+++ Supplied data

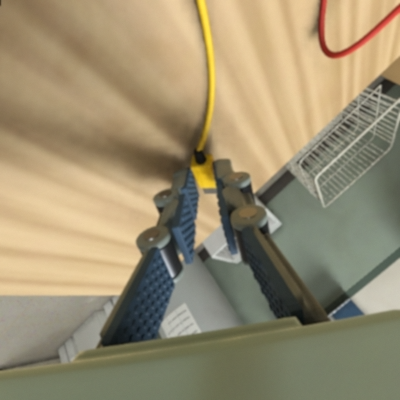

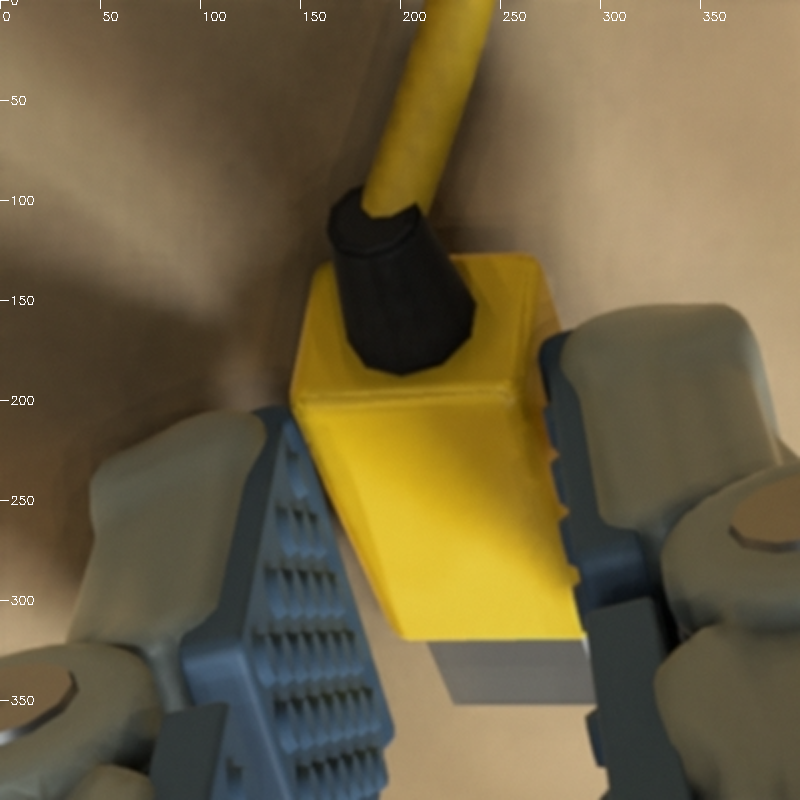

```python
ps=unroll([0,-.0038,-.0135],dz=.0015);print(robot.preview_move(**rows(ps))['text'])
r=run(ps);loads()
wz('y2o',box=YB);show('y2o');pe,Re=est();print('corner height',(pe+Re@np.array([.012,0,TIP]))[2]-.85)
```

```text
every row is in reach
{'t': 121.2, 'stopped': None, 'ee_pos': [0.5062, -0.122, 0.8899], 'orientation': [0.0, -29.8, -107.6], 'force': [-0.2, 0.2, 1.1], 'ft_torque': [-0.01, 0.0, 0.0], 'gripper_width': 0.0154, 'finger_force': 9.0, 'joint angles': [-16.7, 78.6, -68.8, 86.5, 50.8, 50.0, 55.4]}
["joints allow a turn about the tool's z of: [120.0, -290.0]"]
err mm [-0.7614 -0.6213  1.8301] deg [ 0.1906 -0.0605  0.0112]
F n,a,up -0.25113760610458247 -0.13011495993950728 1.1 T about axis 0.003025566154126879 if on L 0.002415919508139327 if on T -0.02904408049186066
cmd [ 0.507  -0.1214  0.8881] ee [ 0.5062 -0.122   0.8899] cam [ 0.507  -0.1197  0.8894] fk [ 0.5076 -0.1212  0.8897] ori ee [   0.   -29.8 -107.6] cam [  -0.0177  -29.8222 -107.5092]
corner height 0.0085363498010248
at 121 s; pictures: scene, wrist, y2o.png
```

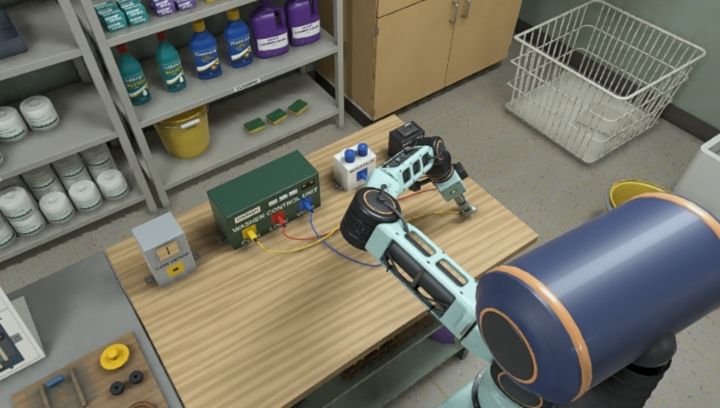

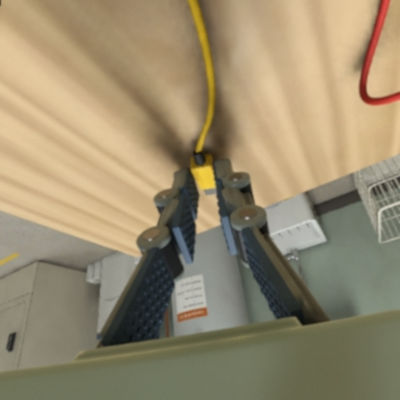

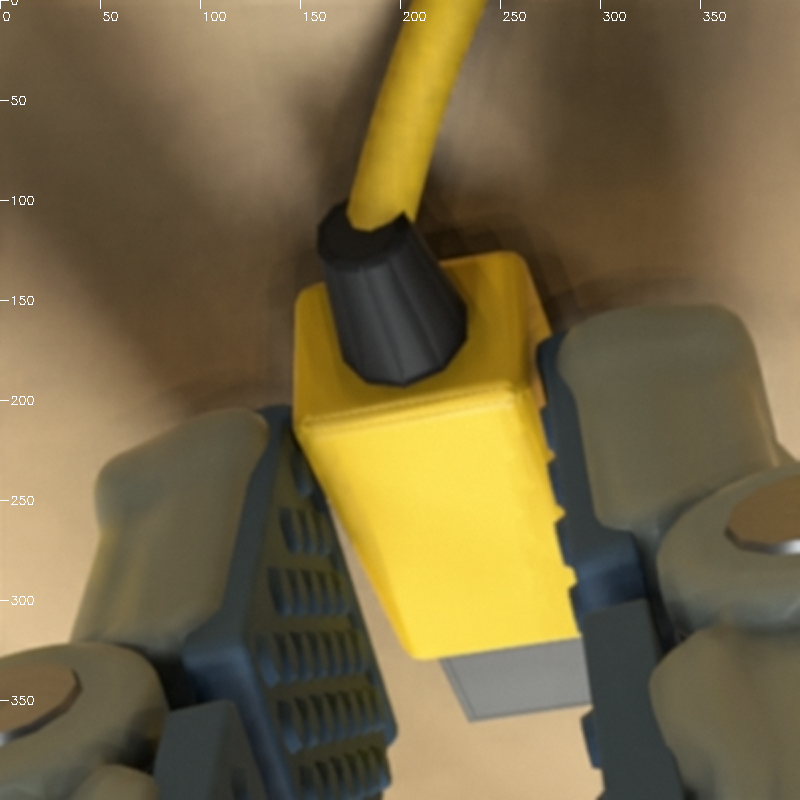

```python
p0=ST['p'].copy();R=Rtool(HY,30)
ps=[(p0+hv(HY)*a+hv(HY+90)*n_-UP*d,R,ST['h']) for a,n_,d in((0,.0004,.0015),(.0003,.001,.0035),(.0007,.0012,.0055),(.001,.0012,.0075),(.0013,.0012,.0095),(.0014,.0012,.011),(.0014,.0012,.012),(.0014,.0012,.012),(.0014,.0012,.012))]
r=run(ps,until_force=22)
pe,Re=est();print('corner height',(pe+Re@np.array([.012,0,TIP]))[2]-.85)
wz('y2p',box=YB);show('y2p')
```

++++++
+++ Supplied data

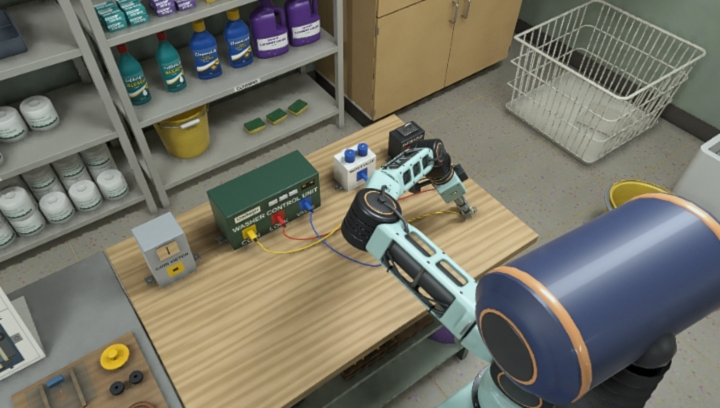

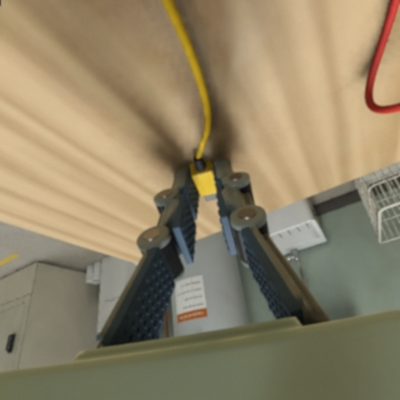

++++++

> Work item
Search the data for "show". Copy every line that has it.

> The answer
wz('y2o',box=YB);show('y2o');pe,Re=est();print('corner height',(pe+Re@np.array([.012,0,TIP]))[2]-.85)
wz('y2p',box=YB);show('y2p')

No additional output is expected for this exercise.